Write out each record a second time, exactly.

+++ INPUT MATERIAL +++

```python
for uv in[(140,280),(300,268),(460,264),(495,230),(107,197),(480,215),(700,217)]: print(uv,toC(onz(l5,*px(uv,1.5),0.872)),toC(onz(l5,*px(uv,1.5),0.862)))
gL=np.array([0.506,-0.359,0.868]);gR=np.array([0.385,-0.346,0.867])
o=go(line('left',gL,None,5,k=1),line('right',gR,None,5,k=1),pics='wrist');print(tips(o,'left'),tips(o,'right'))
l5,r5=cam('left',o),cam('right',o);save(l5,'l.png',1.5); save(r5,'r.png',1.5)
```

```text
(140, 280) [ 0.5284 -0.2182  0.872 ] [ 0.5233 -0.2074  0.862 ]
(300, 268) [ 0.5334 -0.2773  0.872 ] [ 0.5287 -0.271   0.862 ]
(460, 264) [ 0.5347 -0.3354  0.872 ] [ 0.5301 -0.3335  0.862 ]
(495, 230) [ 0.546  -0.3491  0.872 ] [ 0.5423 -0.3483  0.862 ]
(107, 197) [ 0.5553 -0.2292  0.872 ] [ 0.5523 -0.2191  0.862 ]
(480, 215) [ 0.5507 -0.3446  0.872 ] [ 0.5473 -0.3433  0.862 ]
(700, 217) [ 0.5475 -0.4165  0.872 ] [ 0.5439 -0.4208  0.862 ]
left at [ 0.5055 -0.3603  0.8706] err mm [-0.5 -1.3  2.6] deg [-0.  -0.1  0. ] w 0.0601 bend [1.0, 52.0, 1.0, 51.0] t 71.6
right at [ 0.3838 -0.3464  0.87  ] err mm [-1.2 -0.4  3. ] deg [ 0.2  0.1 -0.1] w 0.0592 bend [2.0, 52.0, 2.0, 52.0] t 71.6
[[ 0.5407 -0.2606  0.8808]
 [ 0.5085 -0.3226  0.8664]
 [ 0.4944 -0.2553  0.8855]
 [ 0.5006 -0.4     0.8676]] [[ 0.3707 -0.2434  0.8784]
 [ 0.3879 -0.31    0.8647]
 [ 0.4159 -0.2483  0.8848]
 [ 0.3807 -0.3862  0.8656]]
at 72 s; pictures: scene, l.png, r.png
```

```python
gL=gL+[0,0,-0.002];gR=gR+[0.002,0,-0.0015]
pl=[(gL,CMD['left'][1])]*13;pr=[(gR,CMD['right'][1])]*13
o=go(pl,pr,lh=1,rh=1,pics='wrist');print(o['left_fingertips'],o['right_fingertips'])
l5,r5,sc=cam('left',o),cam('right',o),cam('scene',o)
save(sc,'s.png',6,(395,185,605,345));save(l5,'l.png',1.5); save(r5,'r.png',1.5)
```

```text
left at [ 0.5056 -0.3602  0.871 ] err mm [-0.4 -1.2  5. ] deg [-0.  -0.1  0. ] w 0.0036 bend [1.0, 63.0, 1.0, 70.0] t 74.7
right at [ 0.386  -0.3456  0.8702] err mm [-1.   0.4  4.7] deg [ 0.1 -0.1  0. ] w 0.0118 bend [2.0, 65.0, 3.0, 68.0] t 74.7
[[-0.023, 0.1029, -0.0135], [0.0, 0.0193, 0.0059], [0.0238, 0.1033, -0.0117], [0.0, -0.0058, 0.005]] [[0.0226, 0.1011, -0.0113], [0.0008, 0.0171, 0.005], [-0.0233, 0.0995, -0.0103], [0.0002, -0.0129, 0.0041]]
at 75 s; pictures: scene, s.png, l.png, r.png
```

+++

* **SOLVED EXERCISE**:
```python
for uv in[(140,280),(300,268),(460,264),(495,230),(107,197),(480,215),(700,217)]: print(uv,toC(onz(l5,*px(uv,1.5),0.872)),toC(onz(l5,*px(uv,1.5),0.862)))
gL=np.array([0.506,-0.359,0.868]);gR=np.array([0.385,-0.346,0.867])
o=go(line('left',gL,None,5,k=1),line('right',gR,None,5,k=1),pics='wrist');print(tips(o,'left'),tips(o,'right'))
l5,r5=cam('left',o),cam('right',o);save(l5,'l.png',1.5); save(r5,'r.png',1.5)
```

```text
(140, 280) [ 0.5284 -0.2182  0.872 ] [ 0.5233 -0.2074  0.862 ]
(300, 268) [ 0.5334 -0.2773  0.872 ] [ 0.5287 -0.271   0.862 ]
(460, 264) [ 0.5347 -0.3354  0.872 ] [ 0.5301 -0.3335  0.862 ]
(495, 230) [ 0.546  -0.3491  0.872 ] [ 0.5423 -0.3483  0.862 ]
(107, 197) [ 0.5553 -0.2292  0.872 ] [ 0.5523 -0.2191  0.862 ]
(480, 215) [ 0.5507 -0.3446  0.872 ] [ 0.5473 -0.3433  0.862 ]
(700, 217) [ 0.5475 -0.4165  0.872 ] [ 0.5439 -0.4208  0.862 ]
left at [ 0.5055 -0.3603  0.8706] err mm [-0.5 -1.3  2.6] deg [-0.  -0.1  0. ] w 0.0601 bend [1.0, 52.0, 1.0, 51.0] t 71.6
right at [ 0.3838 -0.3464  0.87  ] err mm [-1.2 -0.4  3. ] deg [ 0.2  0.1 -0.1] w 0.0592 bend [2.0, 52.0, 2.0, 52.0] t 71.6
[[ 0.5407 -0.2606  0.8808]
 [ 0.5085 -0.3226  0.8664]
 [ 0.4944 -0.2553  0.8855]
 [ 0.5006 -0.4     0.8676]] [[ 0.3707 -0.2434  0.8784]
 [ 0.3879 -0.31    0.8647]
 [ 0.4159 -0.2483  0.8848]
 [ 0.3807 -0.3862  0.8656]]
at 72 s; pictures: scene, l.png, r.png
```

```python
gL=gL+[0,0,-0.002];gR=gR+[0.002,0,-0.0015]
pl=[(gL,CMD['left'][1])]*13;pr=[(gR,CMD['right'][1])]*13
o=go(pl,pr,lh=1,rh=1,pics='wrist');print(o['left_fingertips'],o['right_fingertips'])
l5,r5,sc=cam('left',o),cam('right',o),cam('scene',o)
save(sc,'s.png',6,(395,185,605,345));save(l5,'l.png',1.5); save(r5,'r.png',1.5)
```

```text
left at [ 0.5056 -0.3602  0.871 ] err mm [-0.4 -1.2  5. ] deg [-0.  -0.1  0. ] w 0.0036 bend [1.0, 63.0, 1.0, 70.0] t 74.7
right at [ 0.386  -0.3456  0.8702] err mm [-1.   0.4  4.7] deg [ 0.1 -0.1  0. ] w 0.0118 bend [2.0, 65.0, 3.0, 68.0] t 74.7
[[-0.023, 0.1029, -0.0135], [0.0, 0.0193, 0.0059], [0.0238, 0.1033, -0.0117], [0.0, -0.0058, 0.005]] [[0.0226, 0.1011, -0.0113], [0.0008, 0.0171, 0.005], [-0.0233, 0.0995, -0.0103], [0.0002, -0.0129, 0.0041]]
at 75 s; pictures: scene, s.png, l.png, r.png
```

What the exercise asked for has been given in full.